Get Yourself a Joker and Take the 'A' Train to Nantes

No Fuss, No Bother, No Drama; Rolling Through France at 300 kph on Wheels

Richard Erickson's Paris Journal - Freelance Correspondent to the Paris Pages
All images copyright (c) November 1995 Richard Erickson - used with permission
Paris/Nantes, Wednesday, 22. November 1995 :- Underground, in the tunnel that feeds from the Metro into the Gare Montparnasse, under the Place Raoul Dautry, things looked pretty much the same. Three sets of exits set half hexagonally; the middle set leading to the station, if I remember correctly, up more than several flights of escalators.

Up yes, but no, not as I remembered. Two sets of escalators, one right, the other left, zig-zagging up, parallel to the front of the station. Through beams, rods, concrete pillars, I can see the Place outside and the tower, but not the way to the trains. Where has the vast high-ceilinged marble-floored hall gone?


This used to be a great high hall, lit by daylight. Now it looks like the entry to the darkest province.

Everybody should know the station in Montparnasse. There's the photo, taken 22 October 1895, still sold as a postcard today, that shows the front end of a steam engine from Granville punched through the street facade, at the arrival level of the station, with its bumpers resting on the sidewalk on the then place de Rennes. A newspaper vendor was boiled to death on the spot. Today, we are concerned with the third version of the Gare, now moved back from the boulevard a good safe distance, behind some really hideous buildings and a 55-floor office tower.

It might even be the fourth version, because its interior has been completely remodeled to reflect the modernity of the TGV-Atlantic line. It seems to me that once-vast open spaces have been eliminated, a lot of floors have been added, as well as a great number of very thick concrete pillars. With the cold steel of the escalators, it looks like a thick prison. It was no charmer before; sort of '50's cross-hatch-kit modern gone sleazy at the edges, but now: this bunker?

There used to be this wide-open space, with one big quai spread out from side to side. As sort of a last, emergency stop, there were three stand-up buffets right where you needed them. Okay, not exactly 'buffets;' if you stood at the bar at the right corner of the middle one, you could get the warmth from the hot dog heater, keep your wine glass filled with this really filthy red stuff - was it wine? - 'Eurogrape' from the 'wine lake' probably; and keep a close watch for your local train to arrive - because if it was late, it would pull out again as soon as the driver switched the lights to red and walked back to the back that became the front as soon as his switched the lights there from red to white, or yellow.

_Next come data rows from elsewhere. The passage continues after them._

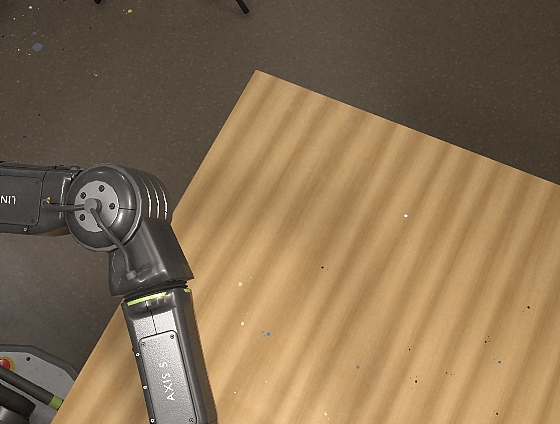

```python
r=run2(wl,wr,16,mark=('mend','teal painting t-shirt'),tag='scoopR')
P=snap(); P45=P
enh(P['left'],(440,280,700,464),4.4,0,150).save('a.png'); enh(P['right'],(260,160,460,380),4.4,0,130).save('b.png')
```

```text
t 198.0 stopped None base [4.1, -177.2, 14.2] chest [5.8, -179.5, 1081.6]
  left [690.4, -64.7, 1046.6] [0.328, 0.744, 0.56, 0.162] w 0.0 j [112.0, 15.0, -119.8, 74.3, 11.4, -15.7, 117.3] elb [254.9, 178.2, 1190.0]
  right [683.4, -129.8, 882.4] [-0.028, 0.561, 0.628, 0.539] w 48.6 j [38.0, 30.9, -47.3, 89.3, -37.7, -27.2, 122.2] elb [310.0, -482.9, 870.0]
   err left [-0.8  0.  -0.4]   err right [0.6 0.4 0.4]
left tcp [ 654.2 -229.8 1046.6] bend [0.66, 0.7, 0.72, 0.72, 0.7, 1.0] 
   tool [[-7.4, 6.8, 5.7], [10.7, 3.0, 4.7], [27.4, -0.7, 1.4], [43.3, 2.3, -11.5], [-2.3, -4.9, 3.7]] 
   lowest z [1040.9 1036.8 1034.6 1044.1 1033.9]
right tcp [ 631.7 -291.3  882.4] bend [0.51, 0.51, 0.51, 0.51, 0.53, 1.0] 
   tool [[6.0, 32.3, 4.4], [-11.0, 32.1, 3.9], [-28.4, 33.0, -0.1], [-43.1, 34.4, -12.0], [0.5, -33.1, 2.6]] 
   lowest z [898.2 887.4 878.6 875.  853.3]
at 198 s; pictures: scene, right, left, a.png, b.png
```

In winter, the hot dog machine was warm, but in summer, passengers would just stand around, as if they were in some comfortable living room, knocking back the old red, or white - gasoline? - turps? - shooting the breeze as the trains came and went, because there was no hurry to get on the old stainless steel... keep the doors closed in winter; try to keep them open in summer - they were rough and noisy and with the ribbed sides you would have sworn the SNCF got them in some sort of brotherly exchange deal from the All-Union Loco works in Kiev.


More darkness where there used to be light; the gayest thing to see are the red tail lights of the waiting train.

The best thing to see was the conscripts on their way home to Brittany from the army; their last drinks in the big city - after many other last drinks between Montparnasse and whatever other station they had arrived from. They always had these sort of totem poles, with badges on them; but it was never clear if these were trophies being carried back... to some place of honor behind some other bar somewhere... Celtic, out west, where the ocean is - maybe they were collective boy-scout badges. The only place I ever saw them was on the quai at one of the buffets at Montparnasse.

This morning, before I got into the Metro, it was grey enough outside. Inside this new, architectually correct but dim station, it was positively gloomy. Still, I found my train easily enough - pure luck I suppose - the number 8813 TGV to Nantes. I held my watch up to the window and at 9.49.59 nothing was moving and at 9.50.00 there was. One of France's SNCF TGV-Atlantic trains was whispering out of the station.

To get on the fast track you have to pay a bit more. You have to reserve a place in advance for starters. I tested a seat in 'fumeur' for Paris Pages readers. You do not need to bring your own smoking materials to enjoy this; in fact it is probably better to take a 'non-fumeur' and just walk through the 'fumeur' if you need a hit once in awhile. If you are traveling cattle-class, you will have to do this in any case in order to get to get to the food and drinks car, number 14, which must be the only restos in France without a smoking section. It is actually a pleasant-enough car if you like brushed aluminum with your particular fancy.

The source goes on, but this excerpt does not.